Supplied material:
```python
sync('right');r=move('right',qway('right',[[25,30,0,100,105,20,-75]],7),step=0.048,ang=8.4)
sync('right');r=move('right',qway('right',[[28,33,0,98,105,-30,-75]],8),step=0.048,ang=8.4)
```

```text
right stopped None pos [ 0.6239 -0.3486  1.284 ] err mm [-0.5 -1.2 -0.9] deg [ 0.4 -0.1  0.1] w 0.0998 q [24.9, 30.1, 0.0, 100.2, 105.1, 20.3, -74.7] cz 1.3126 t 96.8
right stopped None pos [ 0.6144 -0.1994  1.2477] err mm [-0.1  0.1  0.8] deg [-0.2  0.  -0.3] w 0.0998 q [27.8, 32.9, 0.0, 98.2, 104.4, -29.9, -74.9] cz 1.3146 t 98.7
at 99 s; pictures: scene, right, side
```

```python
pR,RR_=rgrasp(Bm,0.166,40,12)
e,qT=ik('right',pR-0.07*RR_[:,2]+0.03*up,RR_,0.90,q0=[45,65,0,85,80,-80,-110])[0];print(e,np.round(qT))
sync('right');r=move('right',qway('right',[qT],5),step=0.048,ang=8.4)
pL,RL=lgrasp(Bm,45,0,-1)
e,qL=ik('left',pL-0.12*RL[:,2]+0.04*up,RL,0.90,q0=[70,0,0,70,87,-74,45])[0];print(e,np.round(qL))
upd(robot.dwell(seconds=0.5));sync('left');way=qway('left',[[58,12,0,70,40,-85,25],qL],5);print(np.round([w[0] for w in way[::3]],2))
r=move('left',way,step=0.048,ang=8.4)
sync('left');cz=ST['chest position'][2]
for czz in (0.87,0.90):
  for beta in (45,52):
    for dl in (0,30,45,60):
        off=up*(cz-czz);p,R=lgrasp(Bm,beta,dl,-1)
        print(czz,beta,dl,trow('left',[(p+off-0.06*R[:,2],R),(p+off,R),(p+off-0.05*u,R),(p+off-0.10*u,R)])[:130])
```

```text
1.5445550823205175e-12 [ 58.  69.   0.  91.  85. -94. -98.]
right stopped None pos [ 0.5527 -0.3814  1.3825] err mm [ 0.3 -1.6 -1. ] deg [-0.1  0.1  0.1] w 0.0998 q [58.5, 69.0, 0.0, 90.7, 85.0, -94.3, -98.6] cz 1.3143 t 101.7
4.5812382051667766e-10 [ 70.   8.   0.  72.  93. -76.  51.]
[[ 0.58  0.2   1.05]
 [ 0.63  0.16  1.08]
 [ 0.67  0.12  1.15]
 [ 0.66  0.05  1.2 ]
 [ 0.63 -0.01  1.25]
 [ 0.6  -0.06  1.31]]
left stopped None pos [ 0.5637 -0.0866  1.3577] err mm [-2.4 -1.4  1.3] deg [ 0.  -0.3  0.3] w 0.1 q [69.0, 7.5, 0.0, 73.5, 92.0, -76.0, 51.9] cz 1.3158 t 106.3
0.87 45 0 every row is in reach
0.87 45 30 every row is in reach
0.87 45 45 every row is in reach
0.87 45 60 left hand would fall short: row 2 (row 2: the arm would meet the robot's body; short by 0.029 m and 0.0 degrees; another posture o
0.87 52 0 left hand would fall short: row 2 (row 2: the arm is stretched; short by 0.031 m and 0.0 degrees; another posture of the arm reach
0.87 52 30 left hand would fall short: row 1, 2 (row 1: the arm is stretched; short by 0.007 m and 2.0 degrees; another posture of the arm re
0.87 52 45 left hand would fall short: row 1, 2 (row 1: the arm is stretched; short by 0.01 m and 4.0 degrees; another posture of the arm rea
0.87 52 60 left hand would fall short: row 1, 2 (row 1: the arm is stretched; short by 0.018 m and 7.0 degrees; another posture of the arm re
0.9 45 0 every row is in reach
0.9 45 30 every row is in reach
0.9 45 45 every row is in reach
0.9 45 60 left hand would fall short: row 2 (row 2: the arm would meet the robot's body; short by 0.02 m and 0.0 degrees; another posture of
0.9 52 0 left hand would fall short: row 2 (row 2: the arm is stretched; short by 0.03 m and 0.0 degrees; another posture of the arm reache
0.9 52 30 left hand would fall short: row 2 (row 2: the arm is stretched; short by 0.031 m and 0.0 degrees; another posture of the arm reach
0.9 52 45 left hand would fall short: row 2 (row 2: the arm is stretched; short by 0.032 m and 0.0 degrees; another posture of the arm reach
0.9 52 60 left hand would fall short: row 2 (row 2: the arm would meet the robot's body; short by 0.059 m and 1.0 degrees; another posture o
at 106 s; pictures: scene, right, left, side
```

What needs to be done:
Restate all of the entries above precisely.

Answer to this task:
```python
sync('right');r=move('right',qway('right',[[25,30,0,100,105,20,-75]],7),step=0.048,ang=8.4)
sync('right');r=move('right',qway('right',[[28,33,0,98,105,-30,-75]],8),step=0.048,ang=8.4)
```

```text
right stopped None pos [ 0.6239 -0.3486  1.284 ] err mm [-0.5 -1.2 -0.9] deg [ 0.4 -0.1  0.1] w 0.0998 q [24.9, 30.1, 0.0, 100.2, 105.1, 20.3, -74.7] cz 1.3126 t 96.8
right stopped None pos [ 0.6144 -0.1994  1.2477] err mm [-0.1  0.1  0.8] deg [-0.2  0.  -0.3] w 0.0998 q [27.8, 32.9, 0.0, 98.2, 104.4, -29.9, -74.9] cz 1.3146 t 98.7
at 99 s; pictures: scene, right, side
```

```python
pR,RR_=rgrasp(Bm,0.166,40,12)
e,qT=ik('right',pR-0.07*RR_[:,2]+0.03*up,RR_,0.90,q0=[45,65,0,85,80,-80,-110])[0];print(e,np.round(qT))
sync('right');r=move('right',qway('right',[qT],5),step=0.048,ang=8.4)
pL,RL=lgrasp(Bm,45,0,-1)
e,qL=ik('left',pL-0.12*RL[:,2]+0.04*up,RL,0.90,q0=[70,0,0,70,87,-74,45])[0];print(e,np.round(qL))
upd(robot.dwell(seconds=0.5));sync('left');way=qway('left',[[58,12,0,70,40,-85,25],qL],5);print(np.round([w[0] for w in way[::3]],2))
r=move('left',way,step=0.048,ang=8.4)
sync('left');cz=ST['chest position'][2]
for czz in (0.87,0.90):
  for beta in (45,52):
    for dl in (0,30,45,60):
        off=up*(cz-czz);p,R=lgrasp(Bm,beta,dl,-1)
        print(czz,beta,dl,trow('left',[(p+off-0.06*R[:,2],R),(p+off,R),(p+off-0.05*u,R),(p+off-0.10*u,R)])[:130])
```

```text
1.5445550823205175e-12 [ 58.  69.   0.  91.  85. -94. -98.]
right stopped None pos [ 0.5527 -0.3814  1.3825] err mm [ 0.3 -1.6 -1. ] deg [-0.1  0.1  0.1] w 0.0998 q [58.5, 69.0, 0.0, 90.7, 85.0, -94.3, -98.6] cz 1.3143 t 101.7
4.5812382051667766e-10 [ 70.   8.   0.  72.  93. -76.  51.]
[[ 0.58  0.2   1.05]
 [ 0.63  0.16  1.08]
 [ 0.67  0.12  1.15]
 [ 0.66  0.05  1.2 ]
 [ 0.63 -0.01  1.25]
 [ 0.6  -0.06  1.31]]
left stopped None pos [ 0.5637 -0.0866  1.3577] err mm [-2.4 -1.4  1.3] deg [ 0.  -0.3  0.3] w 0.1 q [69.0, 7.5, 0.0, 73.5, 92.0, -76.0, 51.9] cz 1.3158 t 106.3
0.87 45 0 every row is in reach
0.87 45 30 every row is in reach
0.87 45 45 every row is in reach
0.87 45 60 left hand would fall short: row 2 (row 2: the arm would meet the robot's body; short by 0.029 m and 0.0 degrees; another posture o
0.87 52 0 left hand would fall short: row 2 (row 2: the arm is stretched; short by 0.031 m and 0.0 degrees; another posture of the arm reach
0.87 52 30 left hand would fall short: row 1, 2 (row 1: the arm is stretched; short by 0.007 m and 2.0 degrees; another posture of the arm re
0.87 52 45 left hand would fall short: row 1, 2 (row 1: the arm is stretched; short by 0.01 m and 4.0 degrees; another posture of the arm rea
0.87 52 60 left hand would fall short: row 1, 2 (row 1: the arm is stretched; short by 0.018 m and 7.0 degrees; another posture of the arm re
0.9 45 0 every row is in reach
0.9 45 30 every row is in reach
0.9 45 45 every row is in reach
0.9 45 60 left hand would fall short: row 2 (row 2: the arm would meet the robot's body; short by 0.02 m and 0.0 degrees; another posture of
0.9 52 0 left hand would fall short: row 2 (row 2: the arm is stretched; short by 0.03 m and 0.0 degrees; another posture of the arm reache
0.9 52 30 left hand would fall short: row 2 (row 2: the arm is stretched; short by 0.031 m and 0.0 degrees; another posture of the arm reach
0.9 52 45 left hand would fall short: row 2 (row 2: the arm is stretched; short by 0.032 m and 0.0 degrees; another posture of the arm reach
0.9 52 60 left hand would fall short: row 2 (row 2: the arm would meet the robot's body; short by 0.059 m and 1.0 degrees; another posture o
at 106 s; pictures: scene, right, left, side
```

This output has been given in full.